Mortgage Rates Fall for the First Time in a Month

Mortgage rates fell for the first time in a month, cutting costs for buyers during the housing market's busiest time of the year.

The average rate for a 30-year fixed mortgage slipped to 3.84% from 3.85% last week, Freddie Mac said in a statement Thursday, while the average 15-year rate declined to 3.05% from 3.07%.

Mortgage rates have fluctuated within a range of about a quarter percentage point this year as investors try to guess the Federal Reserve's timetable for ending the near-zero rates it has given banks to encourage them to lend.

The shift probably won't happen by the end of June, according to minutes of the Federal Open Market Committee's April meeting, released Wednesday. While the overnight lending rate doesn't directly impact home-loan rates, it influences mortgage investors who worry about inflation.
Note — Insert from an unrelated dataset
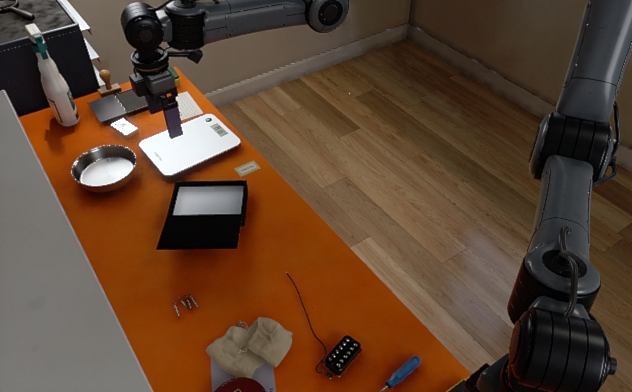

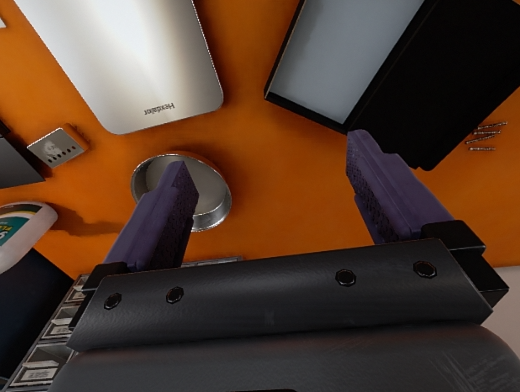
"We know the general direction of mortgage rates will be higher this year as the economy gets stronger," said Mark Zandi, chief economist of Moody's Analytics Inc. "With the economy at full employment, the housing market will be able to gracefully digest it."

The average rate for a 30-year fixed mortgage probably will reach 4.3% by the fourth quarter, according to the Mortgage Bankers Association. It probably won't break 5% until mid-2016, the trade group said in a forecast this week. Home lending probably will total $1.3 trillion this year, up 14% from 2014, as economic improvements spur gains in home sales and prices, according to the association.